Each month we feature the allocation in one of the three portfolios offered by FE Advisory Asia: Cautious, Balanced and Growth. Data is included to show how well the portfolio has done compared to the previous month and year-to-date so that readers can get a sense of performance.
Additionally, Luke Ng, senior VP of research at FE Advisory Asia, provides a concise analysis on macro events and their impact on the portfolio.
A breakdown of the Balanced portfolio at the end of November 2018*. Performance figures are in the menu image above.
Luke Ng, FE Advisory Asia
How did the market perform in November?
Following the carnage in October, markets recovered somewhat in November, but remained very volatile with wild swings seen from one day to the next. US markets performed well, supported by indications from the Fed that the pace of rate rises will not increase, although fears of a trade war persist. News from the Fed was particularly well received by emerging markets, which rallied on the more moderate stance and comfortably outperformed developed markets. Major oil importers such as India performed particularly well, thanks to falling crude prices in the month.
While falling oil prices benefited importers, the commodities-heavy FTSE 100 index suffered. The hit on UK equities was further exaggerated by continued uncertainty surrounding Brexit. The Eurozone continued to disappoint and produced a negative return. In Japan, a late rally in Japanese equities ensured they ended the month in positive territory.
As the Fed turned to more dovish language in November, the US 10-year treasury yield fell back to 2.99% by month end. Except for UK gilts, developed market sovereign bonds generally posted positive returns, whereas corporates, high yields and hard currency emerging market bonds fell into the negative boundary.
How did the Balanced portfolio perform?
The FE balanced portfolio gained 1.40% in November in US dollar terms. Boosted by the rebound in Asian markets, our China and Asia equity strategies were the best performing funds in the month. The latter benefiting from its overweight in India. After the hard hit in October, our Japanese equity holding through the JPMorgan Japan (Yen) Fund also recovered strongly and posted better returns than the respective market.

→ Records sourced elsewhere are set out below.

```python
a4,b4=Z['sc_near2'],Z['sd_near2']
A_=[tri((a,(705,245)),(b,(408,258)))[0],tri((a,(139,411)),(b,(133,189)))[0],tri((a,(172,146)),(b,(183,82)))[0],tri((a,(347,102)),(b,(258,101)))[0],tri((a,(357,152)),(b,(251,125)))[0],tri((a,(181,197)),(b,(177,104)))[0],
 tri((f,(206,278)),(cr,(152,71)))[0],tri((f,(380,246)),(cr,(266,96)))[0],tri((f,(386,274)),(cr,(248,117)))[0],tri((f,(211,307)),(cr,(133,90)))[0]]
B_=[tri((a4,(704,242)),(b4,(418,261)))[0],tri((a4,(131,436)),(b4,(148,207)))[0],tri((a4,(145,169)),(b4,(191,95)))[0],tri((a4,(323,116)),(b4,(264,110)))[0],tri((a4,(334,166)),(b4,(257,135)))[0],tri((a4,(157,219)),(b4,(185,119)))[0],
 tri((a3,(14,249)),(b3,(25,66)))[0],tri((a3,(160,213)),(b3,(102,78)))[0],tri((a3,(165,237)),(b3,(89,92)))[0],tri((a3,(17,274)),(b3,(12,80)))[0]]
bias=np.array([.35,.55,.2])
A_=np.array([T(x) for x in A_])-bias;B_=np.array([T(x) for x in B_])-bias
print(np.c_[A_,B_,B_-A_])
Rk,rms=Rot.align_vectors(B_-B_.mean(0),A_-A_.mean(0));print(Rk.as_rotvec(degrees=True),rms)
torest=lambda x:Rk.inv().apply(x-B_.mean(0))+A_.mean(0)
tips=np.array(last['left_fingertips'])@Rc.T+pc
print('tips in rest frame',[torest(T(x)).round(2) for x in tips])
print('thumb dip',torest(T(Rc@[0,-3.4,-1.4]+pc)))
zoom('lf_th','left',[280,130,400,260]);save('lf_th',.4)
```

Meanwhile, our European exposure (including UK equities), which was acquired through our exposure to a Jupiter fund, suffered from the market weakness and ended up being the worst performing fund in the portfolio. Within our fixed income sleeve, apart from our short duration strategy which marginally fell in November, all our other exposures including Asian high yield managed to post a positive return.
How did you rebalance the Balanced portfolio?
We have maintained our conviction to slightly overweight the risk budget in our portfolio, despite the underlying equity exposure being slightly reduced. This has resulted from our decision to increase our exposure to riskier assets through both emerging market equities and fixed income due to their attractive valuations. By doing so, we have trimmed our exposure to developed market equities, especially in the US amid the positive push that we have seen from the US tax reform so far this year, but which will be fading away.
In addition, we have re-positioned our Asian exposure by exiting from the current equity and high yield bond strategies and re-positioned the residuals into Schroder Asian Asset Income – a strategy that adopts a flexible asset allocation in Asia, pursuing securities with attractive dividend payments or yields. This move allows us to stay focused in Asia and at the same time offer some protection against further possible macro headwinds in the short term.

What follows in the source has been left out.